In wonderful news on the philanthropy front, Mark Zuckerberg has contributed 500 million dollars to… well, to an organization that will spawn a subsidiary foundation to contribute to… well, a funding mechanism that will facilitate his ability to contribute to… well, to things involving education and its ability to contribute to… well, to the general wellbeing of society and its ability to contribute to… well, Mark Zuckerberg’s reputation. And the government.
It is too early to predict just who if anyone will benefit from this “gift” to the Silicon Valley Community Foundation. Take a look at this organization’s website and it becomes clear they are sitting on quite a gold mine. They boast of two billion dollars under management, with a smorgasbord of investment options for these funds.
In essence, you take your half-billion and donate it instantly by putting it into a mutual fund of your choice. You actually retain control of the money, deciding how it is invested. In the meantime, plenty of nice commissions and salaries are being generated for the fund managers. Credit for your generosity is cashed in immediately and so is your tax deduction.
In your mind, the money is still yours, sitting there and growing nicely. You can use it as bargaining chips and leverage for future business deals, for public relations, even granting salaried positions to your relatives down the line if you choose. In a year from now or ten years from now, you may hear that Zuckerberg gave ten million dollars to a school somewhere, becoming a hero all over again by using the same money.
All of this would be tolerable if there was a likelihood that really good things would result from this fund being established. In the case of the Walton family foundation, real money is given out to help real parents choose private schools they could otherwise not afford. For this reason it is widely scorned by public school teachers and unions. They claim it is fostering a culture of “corporatism” in education, whatever that means. I just know that for people like me who would never dream of raising a child without a religious education, Walton grants have been — you should excuse the expression — a godsend.

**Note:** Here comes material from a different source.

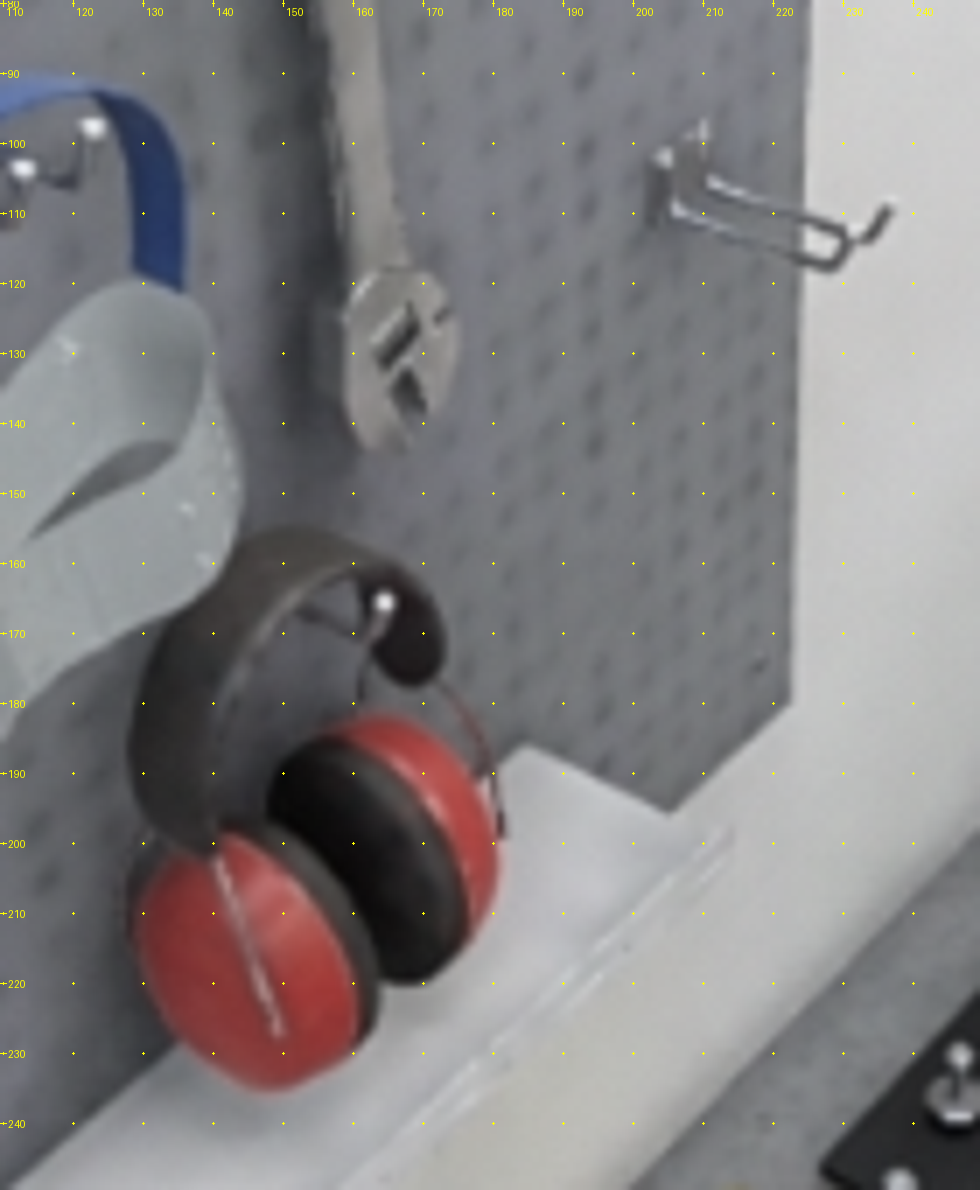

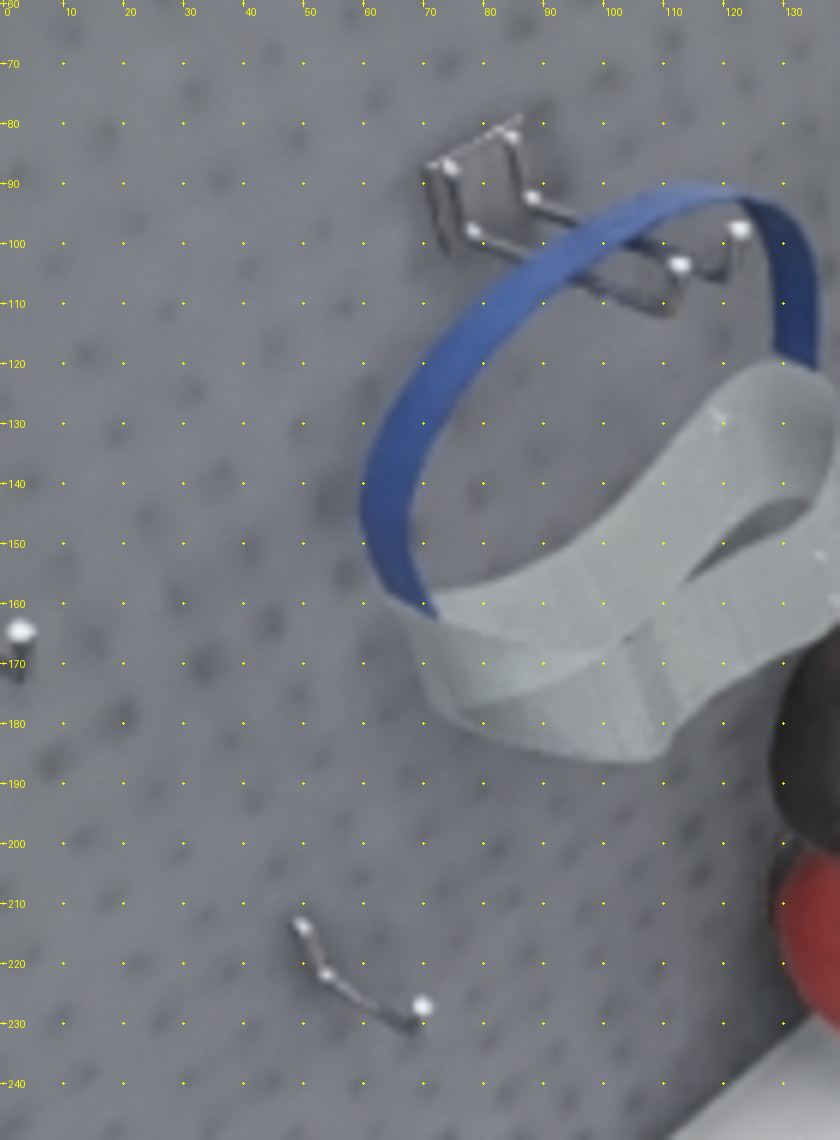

But a person of Zuckerberg’s sensibility would never indulge in such insolence toward the New York Times editorial-page narrative of reality. Indeed he crows that this new 500 million comes on the heels of his earlier 100 million of which he is “very proud.” This money was given to create something called Startup:Education. A visit to its website indicates that it went up in 2010. The site has three areas, totaling about ten lines of text, two pictures, and a 60-second video from Bill Gates. It regretfully informs you that is not accepting unsolicited grant requests at this time.
Apparently all that cash went straight into the Newark, New Jersey, public school system. The “goal” is to make it the model for others. Fabulous. School choice means choosing the one the government tells you to choose, reminding us of the old Wendy’s hamburger ads (here and here).

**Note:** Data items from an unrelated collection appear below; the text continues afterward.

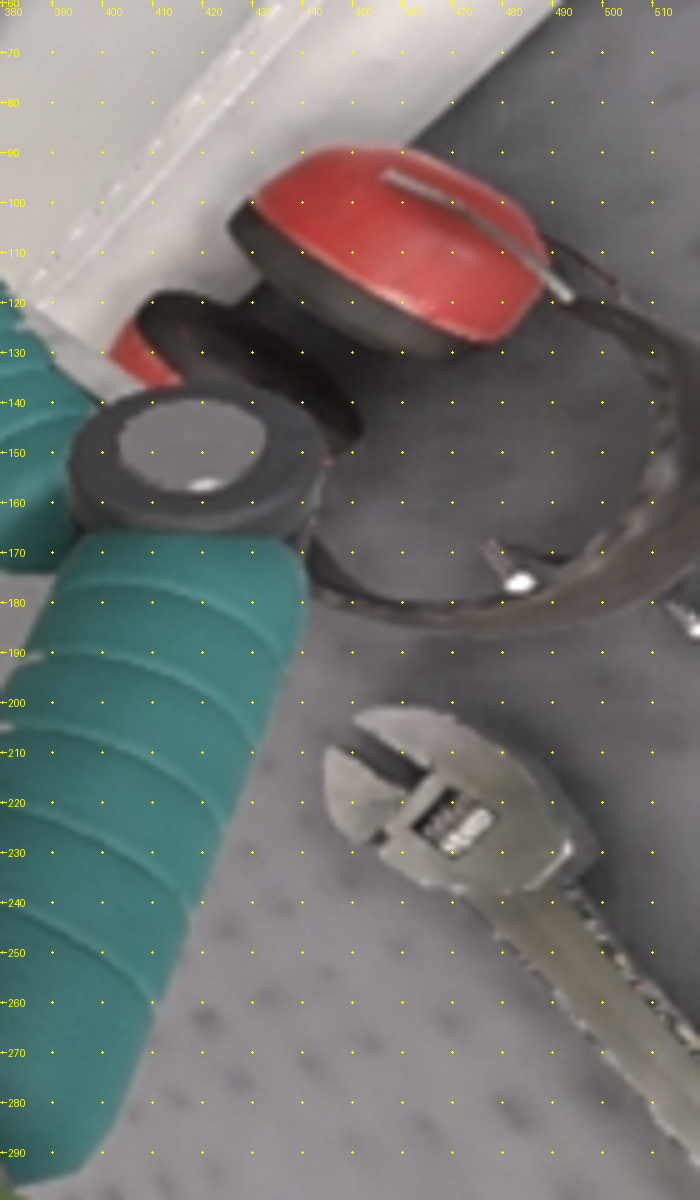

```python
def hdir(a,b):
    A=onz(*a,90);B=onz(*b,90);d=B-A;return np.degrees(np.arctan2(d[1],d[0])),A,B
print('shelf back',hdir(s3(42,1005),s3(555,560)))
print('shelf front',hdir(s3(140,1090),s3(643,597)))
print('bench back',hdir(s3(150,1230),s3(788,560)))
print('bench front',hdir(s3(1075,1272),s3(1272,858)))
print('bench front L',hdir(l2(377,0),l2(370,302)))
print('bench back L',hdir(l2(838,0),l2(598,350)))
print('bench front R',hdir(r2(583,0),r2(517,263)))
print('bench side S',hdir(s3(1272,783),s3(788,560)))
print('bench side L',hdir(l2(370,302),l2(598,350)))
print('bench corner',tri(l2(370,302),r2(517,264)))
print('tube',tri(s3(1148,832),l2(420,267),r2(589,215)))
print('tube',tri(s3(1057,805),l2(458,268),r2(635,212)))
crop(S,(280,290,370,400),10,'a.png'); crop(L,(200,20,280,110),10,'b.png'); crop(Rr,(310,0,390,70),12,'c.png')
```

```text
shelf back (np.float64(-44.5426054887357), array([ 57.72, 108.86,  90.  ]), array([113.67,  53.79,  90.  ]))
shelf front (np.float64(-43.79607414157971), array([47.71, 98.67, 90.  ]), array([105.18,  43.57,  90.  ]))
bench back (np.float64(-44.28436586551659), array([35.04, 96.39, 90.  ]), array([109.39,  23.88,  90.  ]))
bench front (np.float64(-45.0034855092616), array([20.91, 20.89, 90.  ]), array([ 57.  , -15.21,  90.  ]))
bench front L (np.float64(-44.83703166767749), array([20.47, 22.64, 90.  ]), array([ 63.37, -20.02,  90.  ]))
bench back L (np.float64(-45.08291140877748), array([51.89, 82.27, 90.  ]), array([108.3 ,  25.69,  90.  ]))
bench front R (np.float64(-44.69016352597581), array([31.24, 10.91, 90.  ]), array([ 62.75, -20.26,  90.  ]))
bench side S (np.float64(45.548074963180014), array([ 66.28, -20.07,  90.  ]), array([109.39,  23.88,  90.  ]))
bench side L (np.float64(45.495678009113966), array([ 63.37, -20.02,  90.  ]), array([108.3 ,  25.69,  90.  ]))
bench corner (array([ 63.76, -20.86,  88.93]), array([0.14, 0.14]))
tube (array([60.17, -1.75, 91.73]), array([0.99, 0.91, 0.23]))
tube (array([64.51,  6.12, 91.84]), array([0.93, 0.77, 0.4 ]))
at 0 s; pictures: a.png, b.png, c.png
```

Why do I have trouble envisioning the bold new frontiers of literacy and science expanding outward from Newark to the nation and then to the world? Instead I see the usual suspects, these puffed-up charlatans (community organizers, anyone?) running these hollow non-profits that are the liberal version (Clinton Global Initiative, anyone?) of the old CIA shell companies. They hold big conferences at fancy hotels and discuss “program development,” letting themselves eat the cake.
And they are lousy tippers. Wouldn’t want to waste that good charity money on the hired help…

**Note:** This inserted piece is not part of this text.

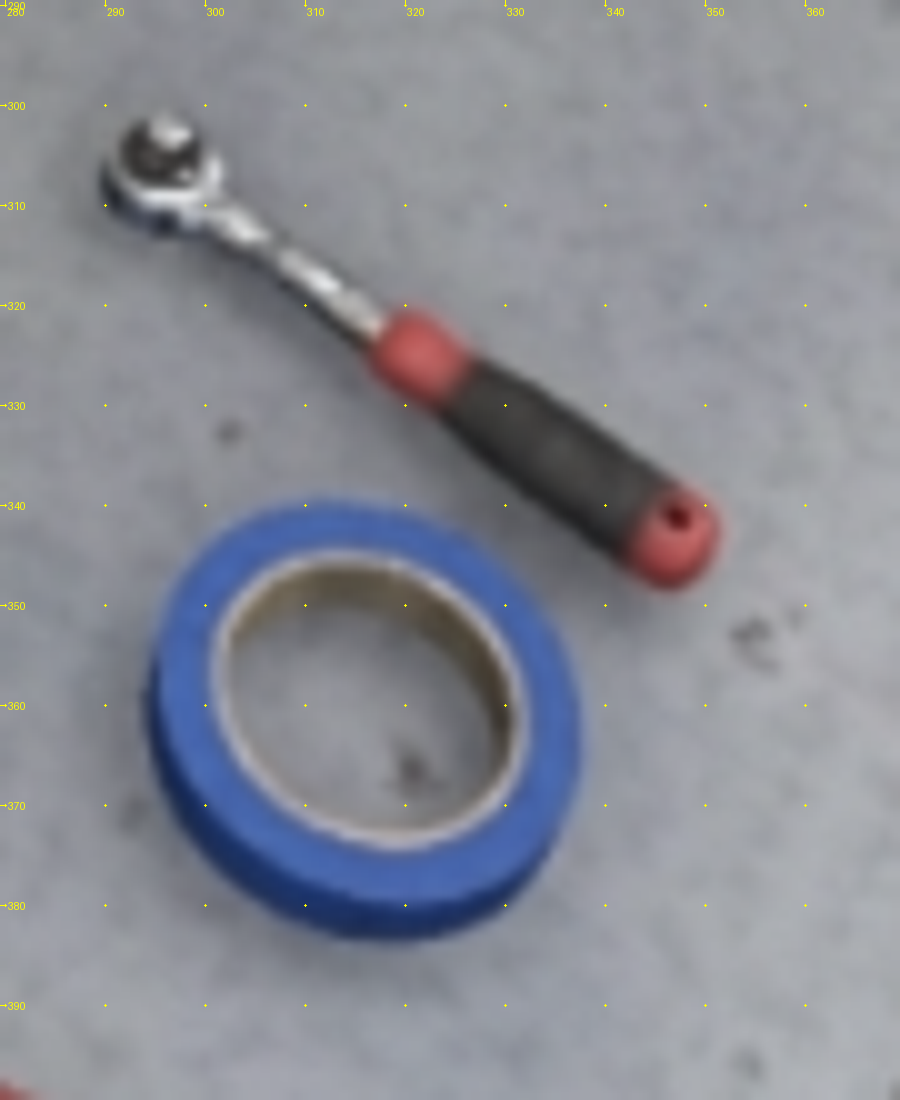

Taking hundreds of millions of dollars out of the private sector in profits and then returning it to the public sector for bureaucrats to cannibalize, channeling it via this intermediate non-profit sector for its vultures to pick over, is not my idea of charity. My children go to the same kinds of Jewish schools I attended, with incredibly talented and devoted staff, at best underpaid, often several months in arrears on payroll.
You give these schools a hundred million dollars and they will turn out jewels, the builders of a beautiful future for our society. Then again they will do that anyway; without the preening and misguided donors, without the chirping and manipulative middlemen.
That is the saddest truth, but the happiest truth at the same time. The good folks keep their heads down and plod on, doing the right thing at great personal cost. It is they who make the real difference. The showy types go for the flash and in the end provide little real help.